Now, certain commodities might be. This is perhaps not as good a way to compare value for individual commodities because for them we also need to consider more microeconomic demand and supply and, especially, long-term changes in the supply dynamic, but we can get an idea of general trend. Live Cattle and Wheat certainly don't look bubbly. Note that if we didn't adjust Live Cattle, it looks very much like the M2/GDP chart: it slopes upward and to the right. Ditto Wheat, although to a lesser extent. Adjusted by "economy-adjusted money," both of these look about fair.


Wheat and Live Cattle (chosen for random illustration)

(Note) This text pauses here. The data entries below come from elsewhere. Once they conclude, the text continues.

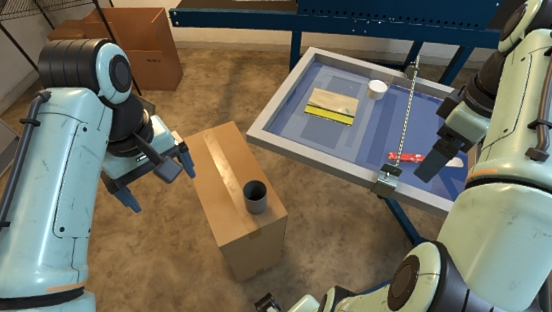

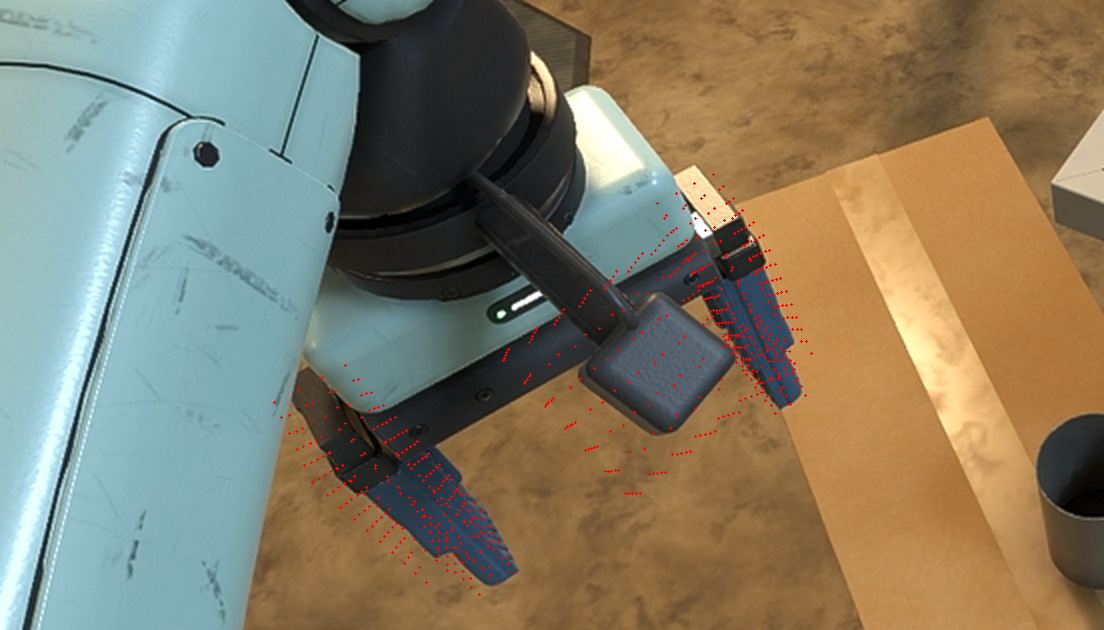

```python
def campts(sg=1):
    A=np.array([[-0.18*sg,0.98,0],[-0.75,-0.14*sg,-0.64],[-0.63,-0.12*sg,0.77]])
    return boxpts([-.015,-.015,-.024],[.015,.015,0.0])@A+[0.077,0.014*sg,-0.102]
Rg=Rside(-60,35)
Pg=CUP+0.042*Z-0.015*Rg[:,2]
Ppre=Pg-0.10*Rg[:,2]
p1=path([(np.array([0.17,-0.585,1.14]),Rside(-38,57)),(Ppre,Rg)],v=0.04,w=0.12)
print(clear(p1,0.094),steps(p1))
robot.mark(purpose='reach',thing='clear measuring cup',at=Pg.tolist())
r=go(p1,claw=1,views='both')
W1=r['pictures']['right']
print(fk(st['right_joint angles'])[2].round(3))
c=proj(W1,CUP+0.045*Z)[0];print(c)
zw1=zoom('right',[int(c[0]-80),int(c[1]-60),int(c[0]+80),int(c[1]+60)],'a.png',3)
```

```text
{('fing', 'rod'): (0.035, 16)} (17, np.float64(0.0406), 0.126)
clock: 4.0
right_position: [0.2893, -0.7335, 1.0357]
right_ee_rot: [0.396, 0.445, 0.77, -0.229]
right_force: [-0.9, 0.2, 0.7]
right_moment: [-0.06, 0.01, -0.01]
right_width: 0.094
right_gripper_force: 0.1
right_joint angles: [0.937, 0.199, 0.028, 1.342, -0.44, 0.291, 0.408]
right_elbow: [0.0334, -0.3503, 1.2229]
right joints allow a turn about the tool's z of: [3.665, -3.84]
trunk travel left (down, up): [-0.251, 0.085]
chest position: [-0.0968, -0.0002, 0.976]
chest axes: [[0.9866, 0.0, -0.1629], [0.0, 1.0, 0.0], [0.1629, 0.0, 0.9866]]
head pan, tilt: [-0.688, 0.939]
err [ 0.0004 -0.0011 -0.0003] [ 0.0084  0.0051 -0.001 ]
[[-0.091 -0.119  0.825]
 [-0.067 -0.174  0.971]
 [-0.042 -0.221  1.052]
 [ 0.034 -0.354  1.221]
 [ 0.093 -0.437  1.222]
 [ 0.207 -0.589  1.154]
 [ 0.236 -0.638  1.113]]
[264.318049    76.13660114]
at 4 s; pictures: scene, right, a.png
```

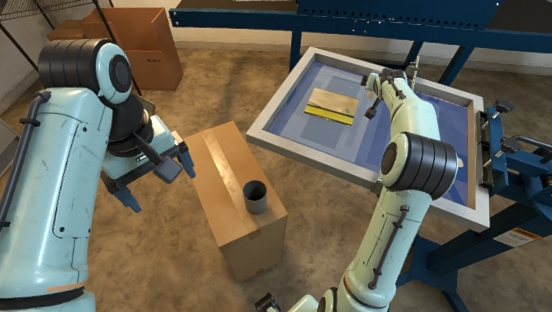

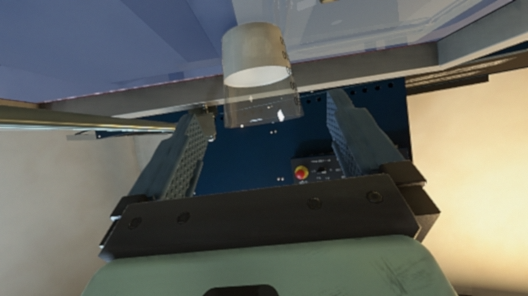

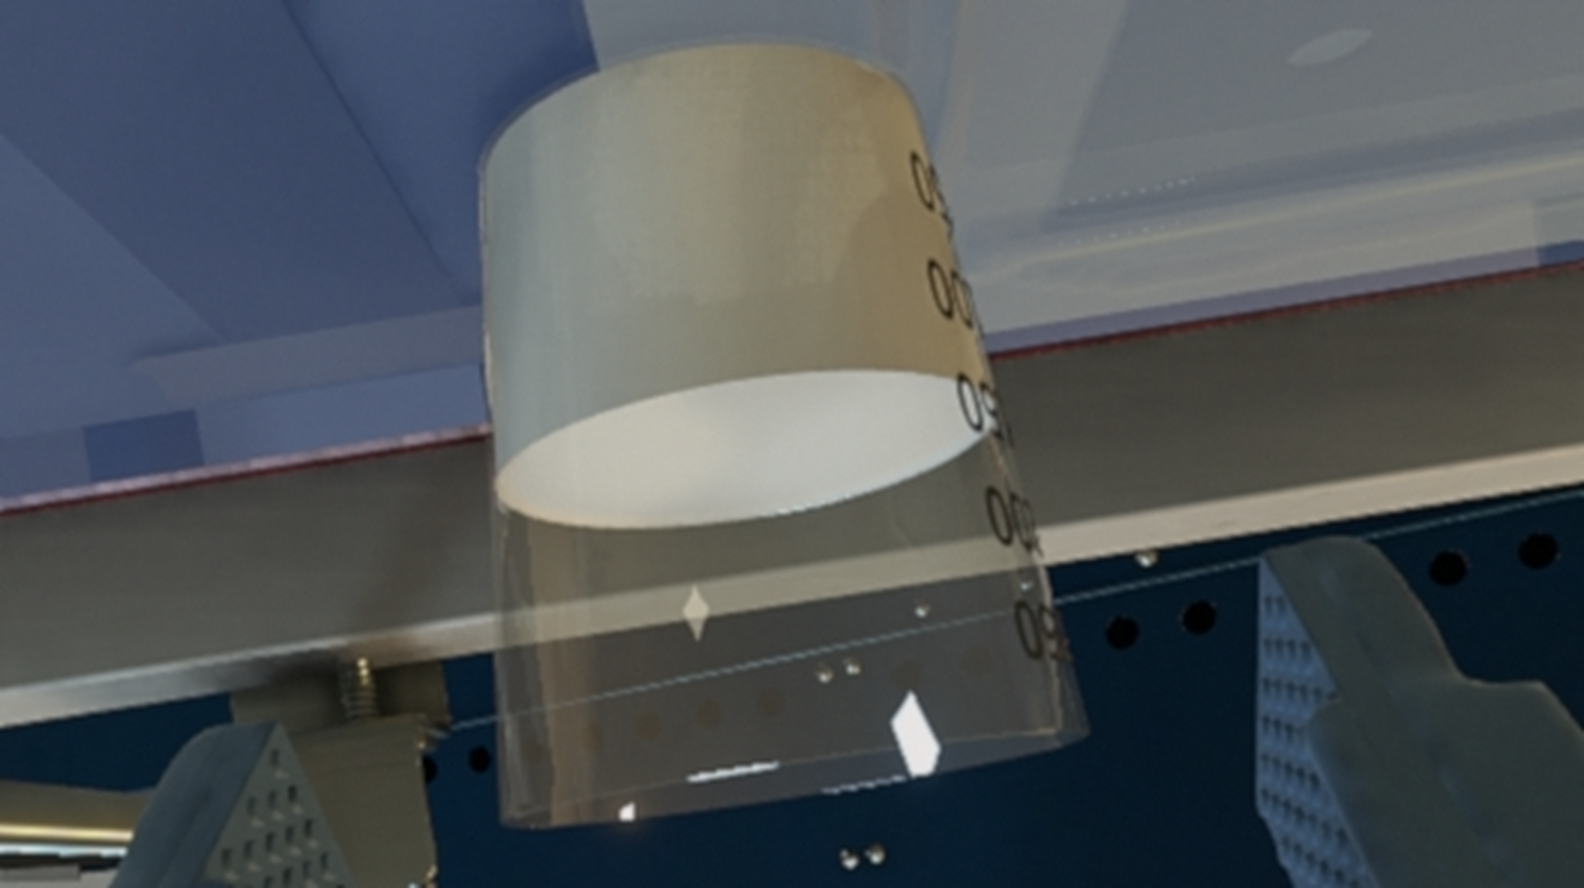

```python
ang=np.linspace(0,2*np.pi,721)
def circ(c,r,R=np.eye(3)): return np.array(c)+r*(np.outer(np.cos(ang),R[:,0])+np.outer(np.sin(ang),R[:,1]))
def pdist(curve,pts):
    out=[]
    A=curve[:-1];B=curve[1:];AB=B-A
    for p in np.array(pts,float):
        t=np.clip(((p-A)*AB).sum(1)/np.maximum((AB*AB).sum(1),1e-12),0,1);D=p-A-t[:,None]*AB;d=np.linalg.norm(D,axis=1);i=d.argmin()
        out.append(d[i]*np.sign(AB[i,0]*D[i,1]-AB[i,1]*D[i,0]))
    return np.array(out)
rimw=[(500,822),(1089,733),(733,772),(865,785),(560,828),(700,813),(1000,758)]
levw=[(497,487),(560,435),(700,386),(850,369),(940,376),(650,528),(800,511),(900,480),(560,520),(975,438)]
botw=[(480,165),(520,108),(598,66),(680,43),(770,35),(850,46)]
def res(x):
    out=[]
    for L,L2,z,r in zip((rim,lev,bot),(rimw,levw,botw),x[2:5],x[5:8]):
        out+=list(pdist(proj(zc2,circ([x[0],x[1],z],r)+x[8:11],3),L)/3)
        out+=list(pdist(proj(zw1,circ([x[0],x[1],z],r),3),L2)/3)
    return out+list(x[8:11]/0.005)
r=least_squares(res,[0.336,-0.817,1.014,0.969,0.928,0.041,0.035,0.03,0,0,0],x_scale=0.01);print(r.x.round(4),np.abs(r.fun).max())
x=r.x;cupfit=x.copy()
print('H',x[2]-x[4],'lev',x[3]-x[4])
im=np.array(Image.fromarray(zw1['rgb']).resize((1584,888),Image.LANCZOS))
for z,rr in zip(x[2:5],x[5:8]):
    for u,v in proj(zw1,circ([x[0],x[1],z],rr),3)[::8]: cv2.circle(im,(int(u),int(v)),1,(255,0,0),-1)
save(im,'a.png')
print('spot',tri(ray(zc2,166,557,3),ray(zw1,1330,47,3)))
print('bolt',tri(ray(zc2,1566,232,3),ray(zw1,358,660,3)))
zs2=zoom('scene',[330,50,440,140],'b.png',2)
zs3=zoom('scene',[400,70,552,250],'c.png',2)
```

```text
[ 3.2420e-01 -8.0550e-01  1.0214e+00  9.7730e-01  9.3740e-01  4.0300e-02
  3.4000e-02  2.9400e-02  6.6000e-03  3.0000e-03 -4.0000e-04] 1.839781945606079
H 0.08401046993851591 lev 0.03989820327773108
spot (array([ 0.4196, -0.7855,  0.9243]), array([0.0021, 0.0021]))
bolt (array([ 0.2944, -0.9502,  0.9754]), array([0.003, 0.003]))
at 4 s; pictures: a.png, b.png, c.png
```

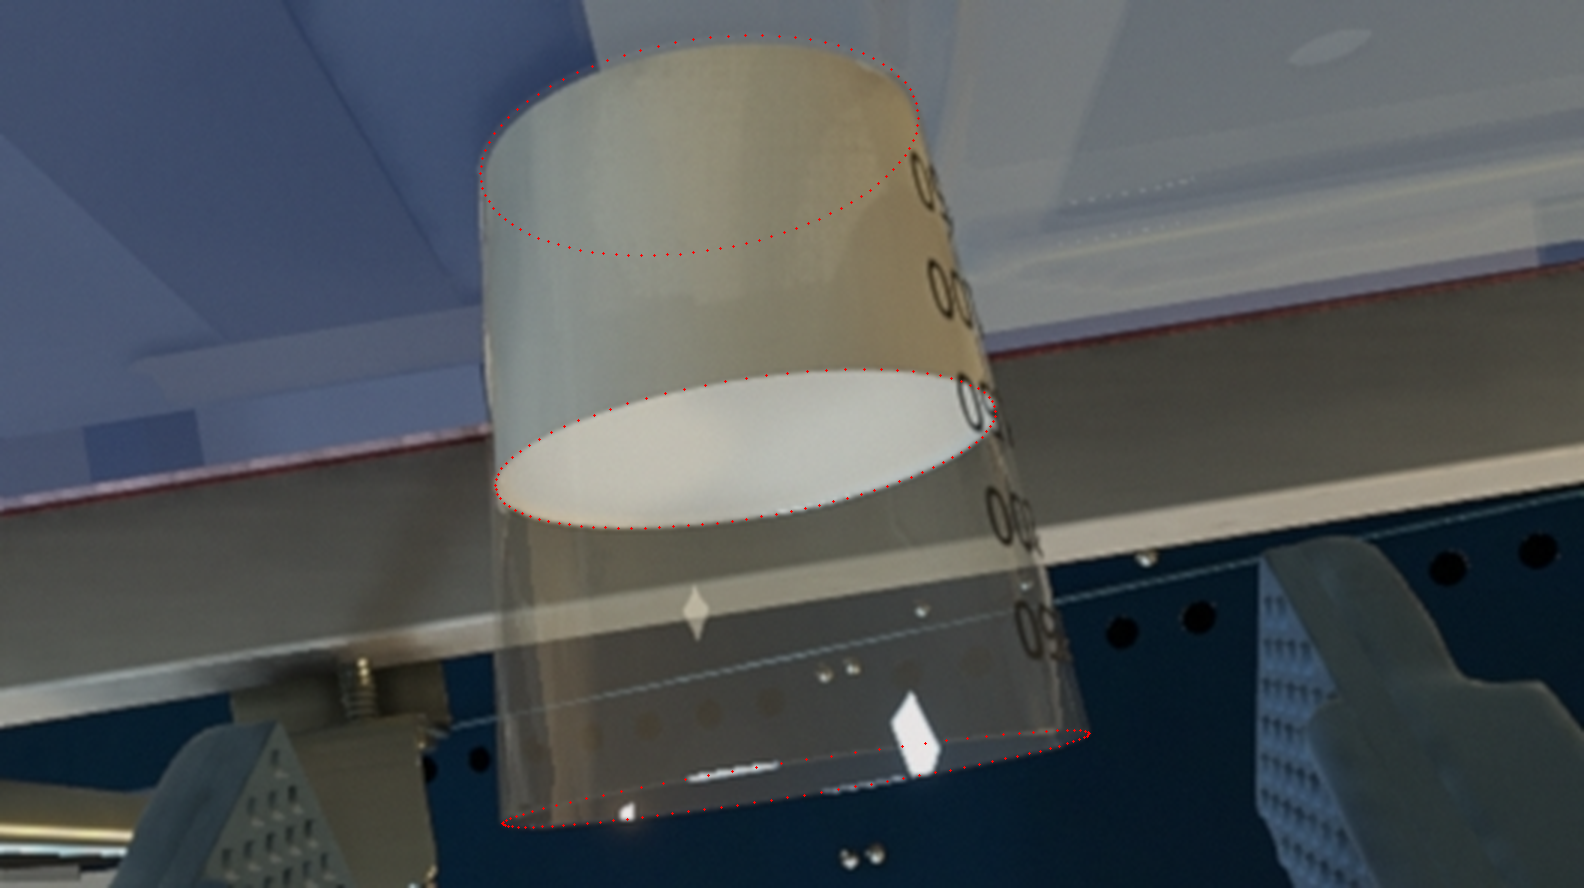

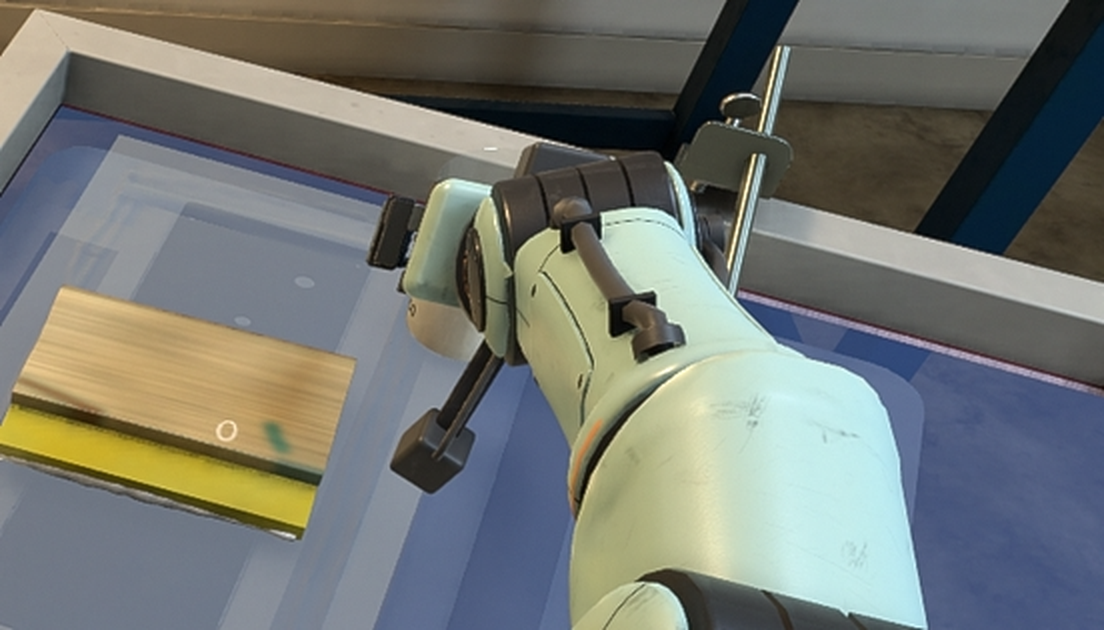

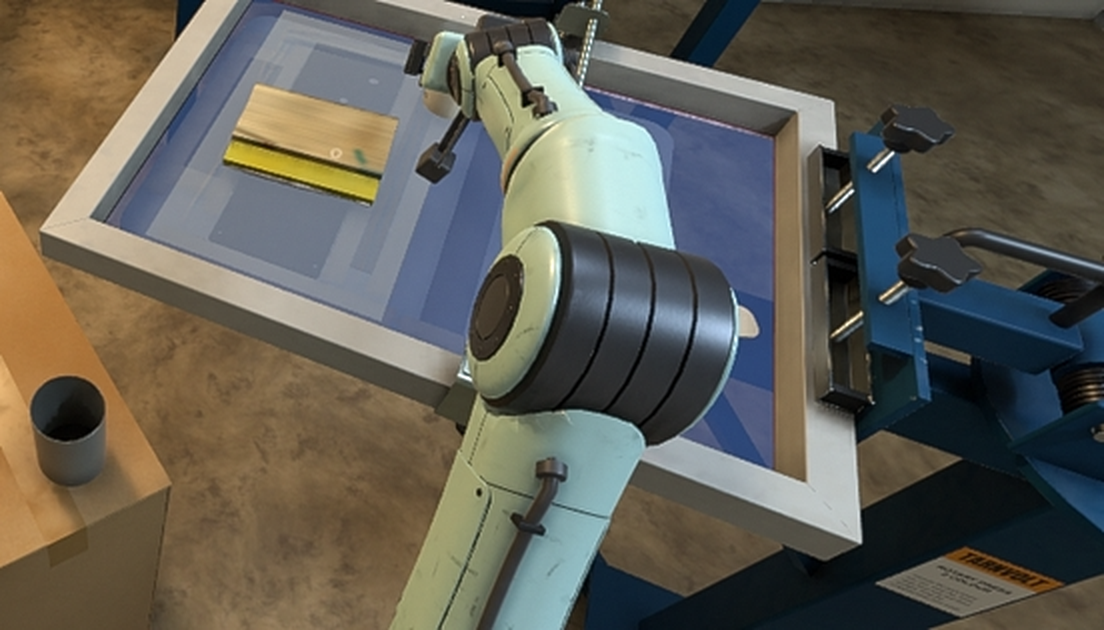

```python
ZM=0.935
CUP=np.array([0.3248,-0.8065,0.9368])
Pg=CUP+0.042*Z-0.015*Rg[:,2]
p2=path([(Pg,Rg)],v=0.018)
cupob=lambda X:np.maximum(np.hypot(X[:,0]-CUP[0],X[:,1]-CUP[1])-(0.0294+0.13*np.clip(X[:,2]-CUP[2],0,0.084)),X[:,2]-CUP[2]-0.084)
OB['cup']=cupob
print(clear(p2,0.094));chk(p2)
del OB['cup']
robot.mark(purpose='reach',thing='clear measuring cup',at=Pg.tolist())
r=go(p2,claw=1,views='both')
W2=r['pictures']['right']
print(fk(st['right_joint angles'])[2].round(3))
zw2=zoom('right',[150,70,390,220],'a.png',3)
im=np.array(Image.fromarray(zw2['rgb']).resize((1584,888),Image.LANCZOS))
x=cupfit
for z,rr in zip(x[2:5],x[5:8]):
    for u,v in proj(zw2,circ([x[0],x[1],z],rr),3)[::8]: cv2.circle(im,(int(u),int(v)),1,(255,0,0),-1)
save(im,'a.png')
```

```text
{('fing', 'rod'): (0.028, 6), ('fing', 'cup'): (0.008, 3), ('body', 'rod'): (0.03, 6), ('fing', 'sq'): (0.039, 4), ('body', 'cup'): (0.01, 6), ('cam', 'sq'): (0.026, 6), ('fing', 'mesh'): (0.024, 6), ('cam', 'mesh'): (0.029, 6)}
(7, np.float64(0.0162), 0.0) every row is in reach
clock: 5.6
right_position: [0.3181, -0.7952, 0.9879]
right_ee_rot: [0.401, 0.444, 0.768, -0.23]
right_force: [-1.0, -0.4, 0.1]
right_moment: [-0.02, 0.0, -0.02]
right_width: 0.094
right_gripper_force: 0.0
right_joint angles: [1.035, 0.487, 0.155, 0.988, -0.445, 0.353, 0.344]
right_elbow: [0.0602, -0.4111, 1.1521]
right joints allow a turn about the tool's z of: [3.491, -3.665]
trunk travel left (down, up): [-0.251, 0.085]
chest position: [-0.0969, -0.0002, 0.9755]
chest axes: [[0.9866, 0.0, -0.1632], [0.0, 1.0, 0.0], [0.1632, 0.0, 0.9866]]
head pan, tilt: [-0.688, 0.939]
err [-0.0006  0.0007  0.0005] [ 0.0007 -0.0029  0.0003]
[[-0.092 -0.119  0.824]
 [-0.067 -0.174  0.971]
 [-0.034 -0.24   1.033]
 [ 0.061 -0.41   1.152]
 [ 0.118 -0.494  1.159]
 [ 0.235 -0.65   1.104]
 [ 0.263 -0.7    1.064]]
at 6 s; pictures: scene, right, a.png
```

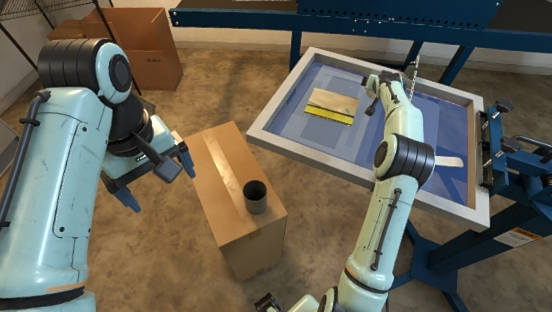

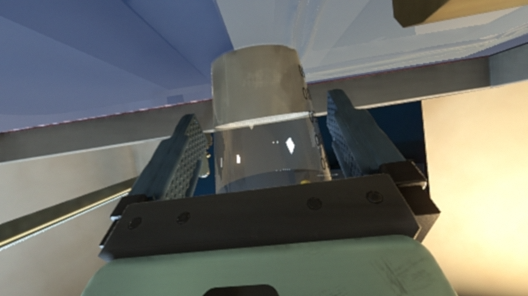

Crude oil between 1986 and 2003 was pretty stable, and started to look expensive thereafter. To be fair, there are some questions about long-term supply in oil (Peak Oil and all that). I won't say anything about Gold, because whatever I say makes somebody mad. You judge. I've written before about how it makes some sense to think about Gold as an in-the-money straddle on inflation.


Gold and Crude Oil have more interesting stories (and they always do).

Finally, and perhaps surprisingly, I threw in two financial assets that are often thought of as inflation hedges for different reasons. The chart below shows the adjusted ratios of stock prices and median existing home sales prices to economy-adjusted money. Home prices look pretty reasonable on a long time scale; stocks less so, but of all of these charts I have the least intuition about how stocks should look through this lens.


Is this a reasonable way to 'deflate' financial assets?

So my overall perspective is that the symptom of high prices of certain commodities and of commodities in general in no way should produce a diagnosis of a bubble in commodities. Feel free to disagree and comment...I'm not saying this is the final word on the subject!